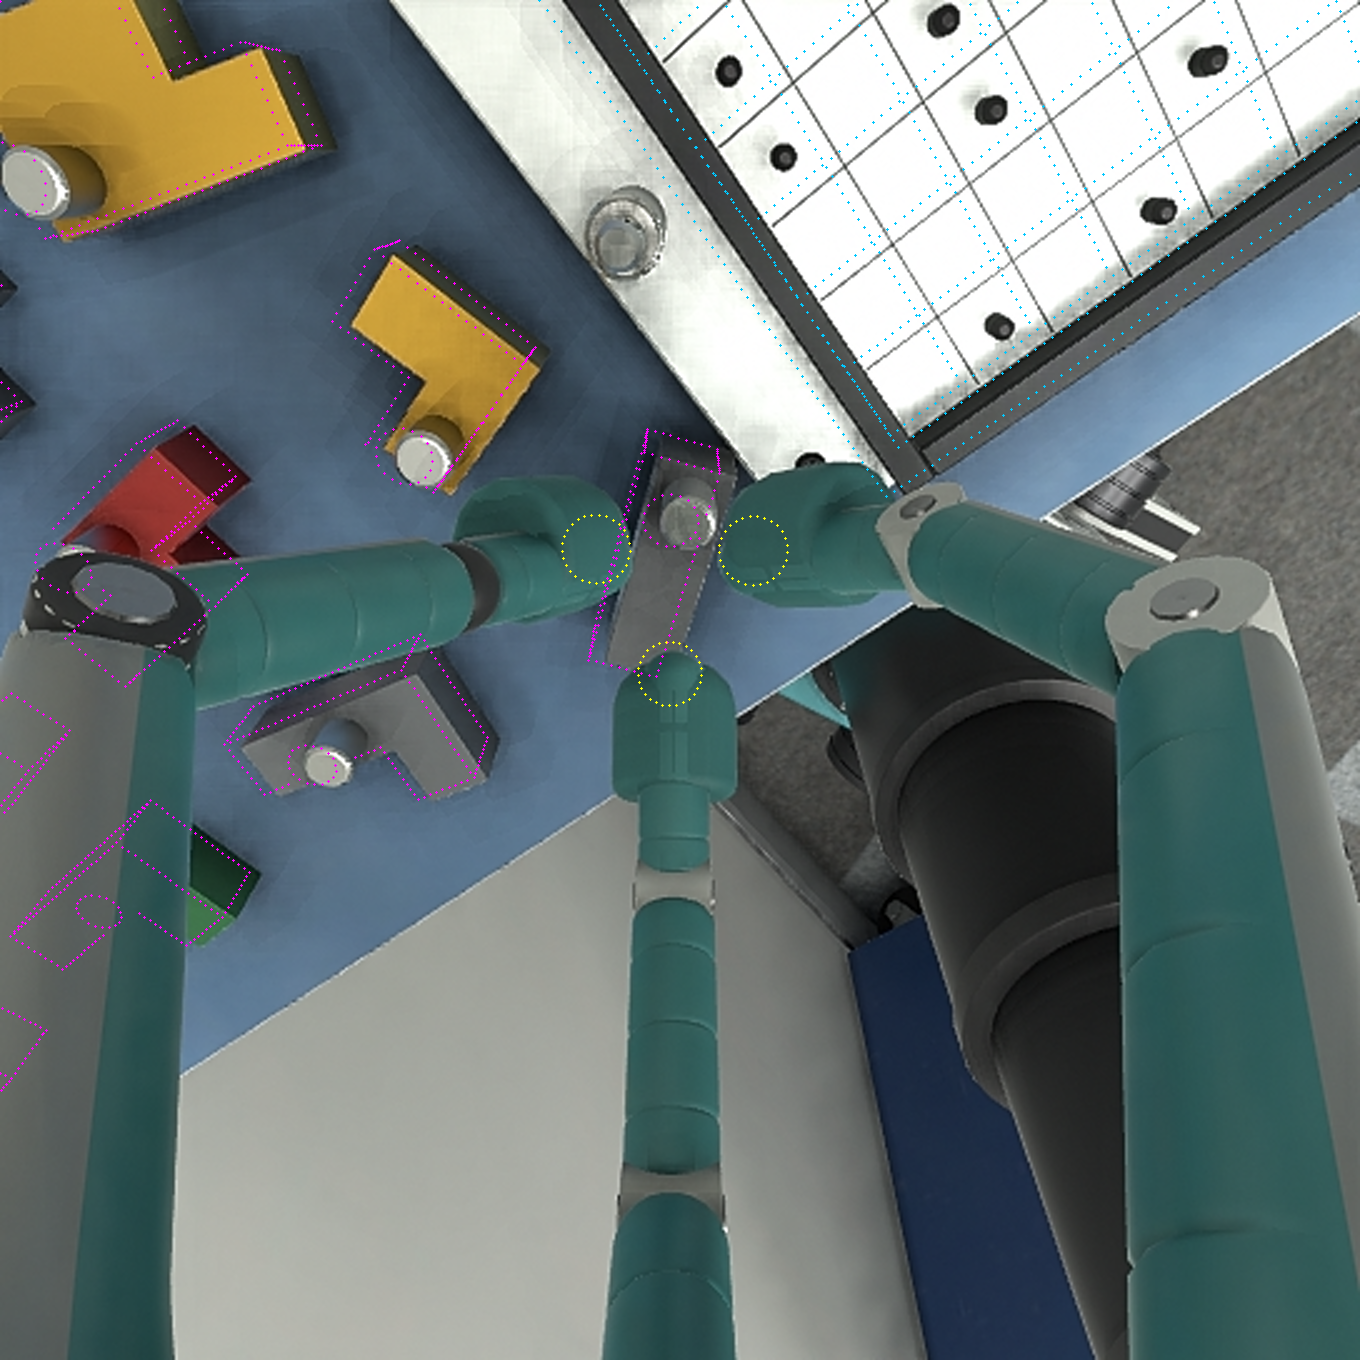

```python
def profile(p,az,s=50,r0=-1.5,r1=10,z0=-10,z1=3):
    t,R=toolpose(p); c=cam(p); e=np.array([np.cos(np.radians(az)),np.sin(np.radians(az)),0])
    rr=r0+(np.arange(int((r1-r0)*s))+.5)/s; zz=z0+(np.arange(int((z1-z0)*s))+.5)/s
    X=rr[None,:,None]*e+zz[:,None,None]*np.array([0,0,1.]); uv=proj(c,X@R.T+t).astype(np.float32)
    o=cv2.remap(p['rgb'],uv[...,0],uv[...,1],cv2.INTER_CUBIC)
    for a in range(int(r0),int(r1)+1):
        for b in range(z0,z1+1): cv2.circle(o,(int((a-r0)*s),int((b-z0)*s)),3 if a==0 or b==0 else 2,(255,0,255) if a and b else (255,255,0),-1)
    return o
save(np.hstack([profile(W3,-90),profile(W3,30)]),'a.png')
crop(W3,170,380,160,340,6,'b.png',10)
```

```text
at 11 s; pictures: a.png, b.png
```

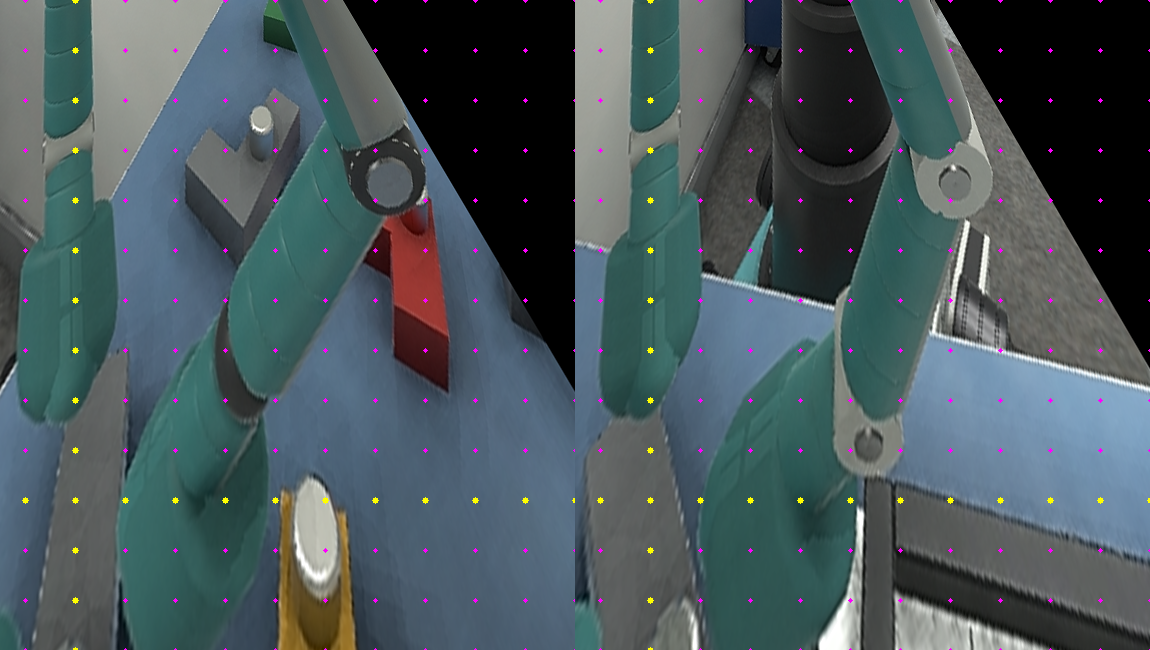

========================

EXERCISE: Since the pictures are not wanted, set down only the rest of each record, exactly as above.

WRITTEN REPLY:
```python
def profile(p,az,s=50,r0=-1.5,r1=10,z0=-10,z1=3):
    t,R=toolpose(p); c=cam(p); e=np.array([np.cos(np.radians(az)),np.sin(np.radians(az)),0])
    rr=r0+(np.arange(int((r1-r0)*s))+.5)/s; zz=z0+(np.arange(int((z1-z0)*s))+.5)/s
    X=rr[None,:,None]*e+zz[:,None,None]*np.array([0,0,1.]); uv=proj(c,X@R.T+t).astype(np.float32)
    o=cv2.remap(p['rgb'],uv[...,0],uv[...,1],cv2.INTER_CUBIC)
    for a in range(int(r0),int(r1)+1):
        for b in range(z0,z1+1): cv2.circle(o,(int((a-r0)*s),int((b-z0)*s)),3 if a==0 or b==0 else 2,(255,0,255) if a and b else (255,255,0),-1)
    return o
save(np.hstack([profile(W3,-90),profile(W3,30)]),'a.png')
crop(W3,170,380,160,340,6,'b.png',10)
```

```text
at 11 s; pictures: a.png, b.png
```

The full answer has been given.